This week it’s time for action. What will we do?

Stolen Breaths

A must-read for every single person working in health care, and every single person who receives health care. Yes, all of us. Colleagues in Minneapolis wrote of the pain, the deep and unabiding anguish black people must carry in an unjust America. The terror at the hands of police, the burden of health risk and premature death, the weight of injustice. These just scratch the surface. Health care is built of the same system of brutality and oppression. Here, the authors provide five essential starting actions. We must do them.  (From nejm.org)

COVID-19 and Racial Disparities: Moving Towards Surgical Equity

“Social determinants of health, access to care, and implicit bias are not distributed equally in the United States, so it is unsurprising that the consequences of the pandemic are not distributed equally either.”

This is a medical paper, but it’s not overly dense. Everyone, not just surgeons and medical leadership, would benefit from reading this action plan to redesign the way we deliver surgical care. Ours is an all hands on deck situation, and this paper breaks down actionable steps clearly and concisely into three tiers: surgeon-level actions, surgical department and practice-level actions, and system-level actions.
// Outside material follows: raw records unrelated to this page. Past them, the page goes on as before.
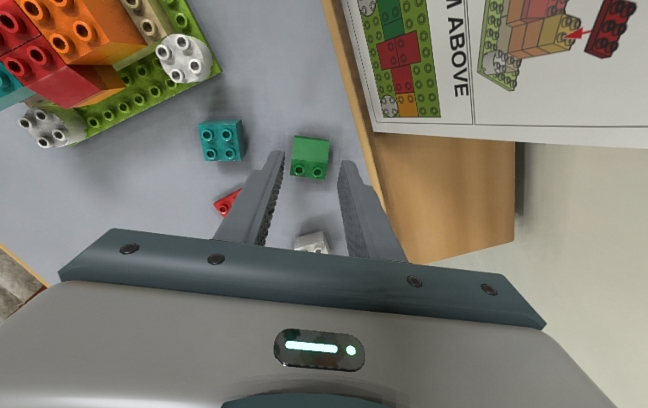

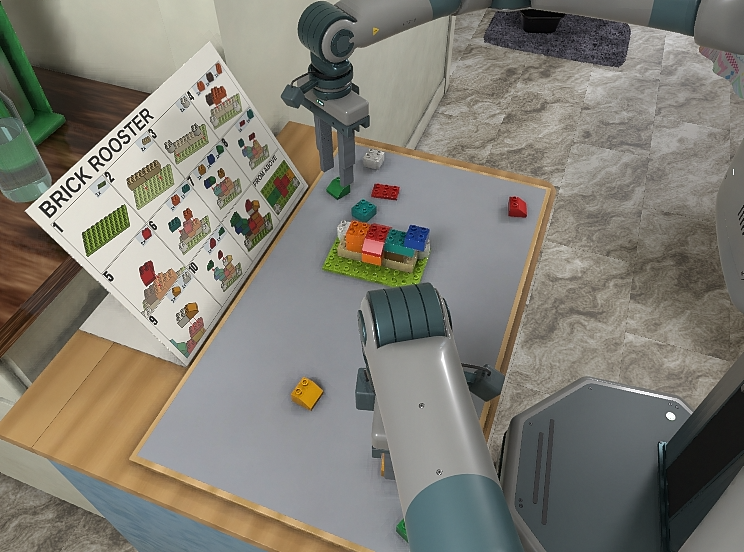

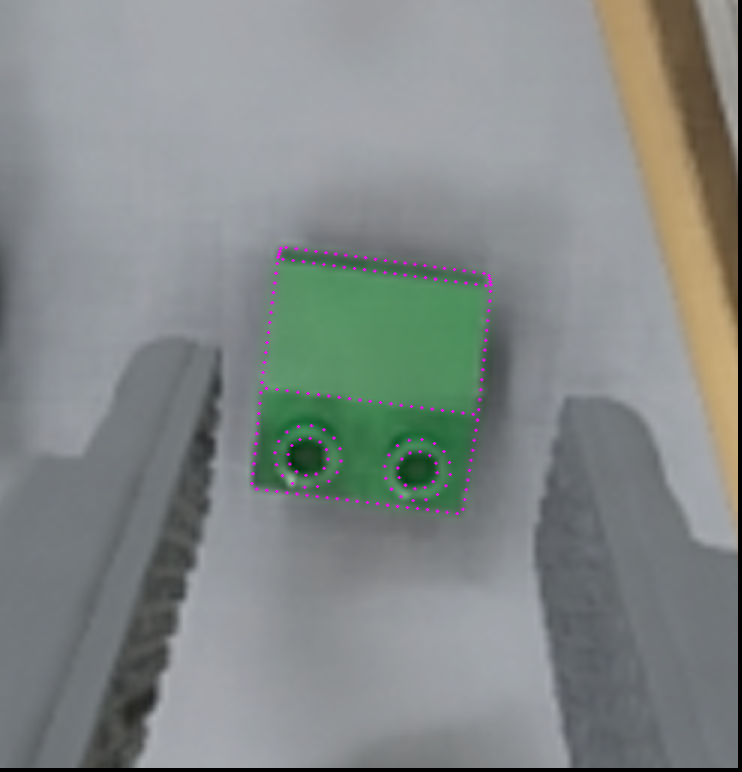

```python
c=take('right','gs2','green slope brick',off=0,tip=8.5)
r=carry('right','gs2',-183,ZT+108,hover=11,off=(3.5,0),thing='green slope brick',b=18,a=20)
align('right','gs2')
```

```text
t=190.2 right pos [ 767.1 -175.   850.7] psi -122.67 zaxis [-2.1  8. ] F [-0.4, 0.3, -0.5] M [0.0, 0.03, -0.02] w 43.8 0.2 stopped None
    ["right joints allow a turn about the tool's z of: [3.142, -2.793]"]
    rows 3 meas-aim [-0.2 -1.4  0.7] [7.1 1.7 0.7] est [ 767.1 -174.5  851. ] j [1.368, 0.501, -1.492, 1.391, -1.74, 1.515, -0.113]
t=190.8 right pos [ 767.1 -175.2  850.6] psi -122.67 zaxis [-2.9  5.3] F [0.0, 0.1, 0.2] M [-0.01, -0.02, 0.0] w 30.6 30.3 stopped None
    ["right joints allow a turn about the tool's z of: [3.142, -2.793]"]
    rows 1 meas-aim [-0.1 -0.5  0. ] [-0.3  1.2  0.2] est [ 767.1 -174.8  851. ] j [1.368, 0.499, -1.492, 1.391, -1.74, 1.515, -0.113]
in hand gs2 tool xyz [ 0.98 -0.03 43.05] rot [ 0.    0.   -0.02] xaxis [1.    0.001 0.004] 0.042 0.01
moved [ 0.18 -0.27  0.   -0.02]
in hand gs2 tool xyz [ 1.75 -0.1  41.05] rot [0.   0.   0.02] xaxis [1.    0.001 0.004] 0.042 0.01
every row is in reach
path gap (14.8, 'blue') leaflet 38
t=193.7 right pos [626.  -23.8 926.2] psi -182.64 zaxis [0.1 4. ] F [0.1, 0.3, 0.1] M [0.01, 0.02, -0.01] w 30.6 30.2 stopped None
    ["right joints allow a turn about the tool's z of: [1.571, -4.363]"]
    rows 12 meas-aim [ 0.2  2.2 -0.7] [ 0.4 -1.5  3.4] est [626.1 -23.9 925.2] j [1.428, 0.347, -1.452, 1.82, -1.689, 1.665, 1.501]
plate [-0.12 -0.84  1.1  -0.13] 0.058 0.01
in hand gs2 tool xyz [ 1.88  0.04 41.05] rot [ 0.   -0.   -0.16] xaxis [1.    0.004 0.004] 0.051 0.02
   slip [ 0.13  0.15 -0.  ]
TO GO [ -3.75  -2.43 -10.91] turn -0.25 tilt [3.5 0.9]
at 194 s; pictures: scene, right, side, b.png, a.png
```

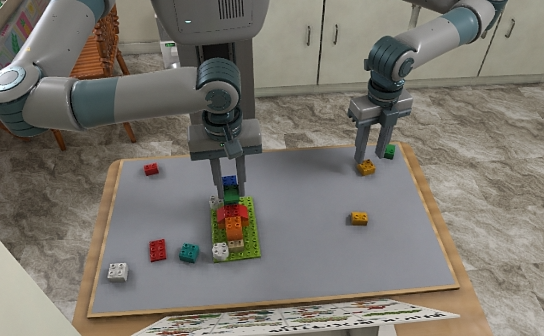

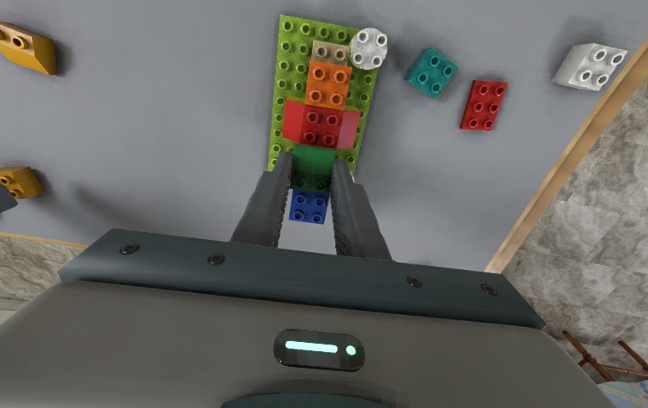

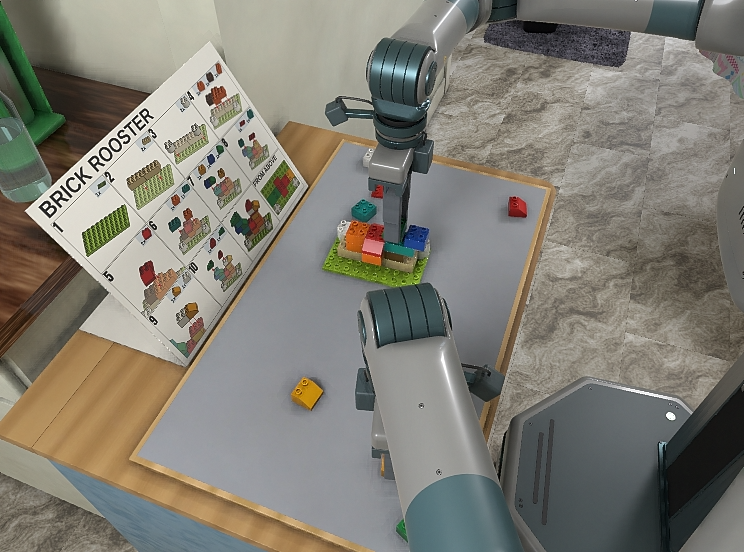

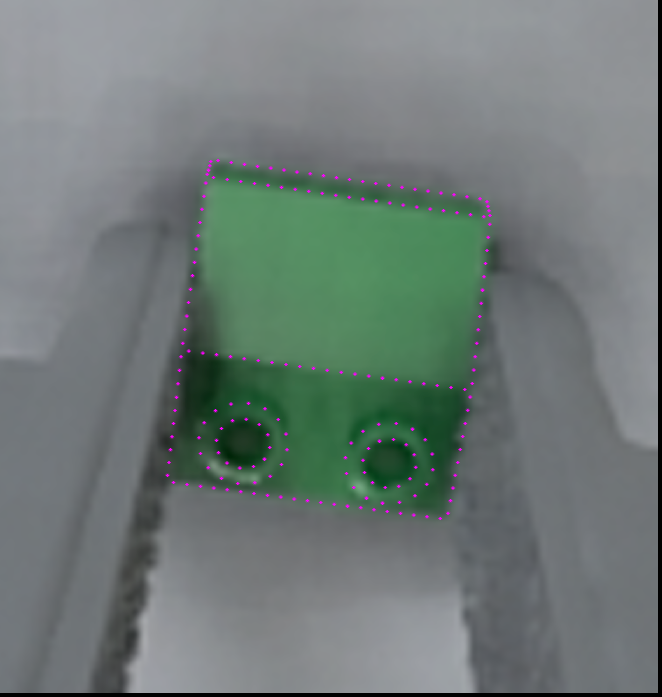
We cannot let the opportunity to redesign a more just and equitable system pass us by, it is the responsibility of all surgeons to act on health disparities.  (From journals.lww.com/annalsofsurgery

Why Black doctors like me are leaving faculty positions in academic medical centers

It’s a commonly proposed solution: we must diversify our health care workforce to reflect the population. But how can we begin that work when professional environments are unwelcoming and discriminatory? As Dr. Blackstock so clearly explains, black faculty members lack mentorship, advancement, and face barriers to promotion, all while usually being tasked with the work of executing “diversity efforts.” Standing as the token face for diversity in departments refusing to address anything but optics. Dr. Blackstock never thought she would leave, and it’s absolutely imperative we address the reasons she and countless others did.  (From statnews.com)

Some fiction—If prose can be a salve, consider this story both the wound, scars, and salve in one.

Sweetness

by Toni Morrison

Toni Morrison rarely wrote short stories, and this one explores the complexities of race and discrimination through the lens of motherhood. If you haven’t, read it. If you have, go ahead and read it again.  (From newyorker.com)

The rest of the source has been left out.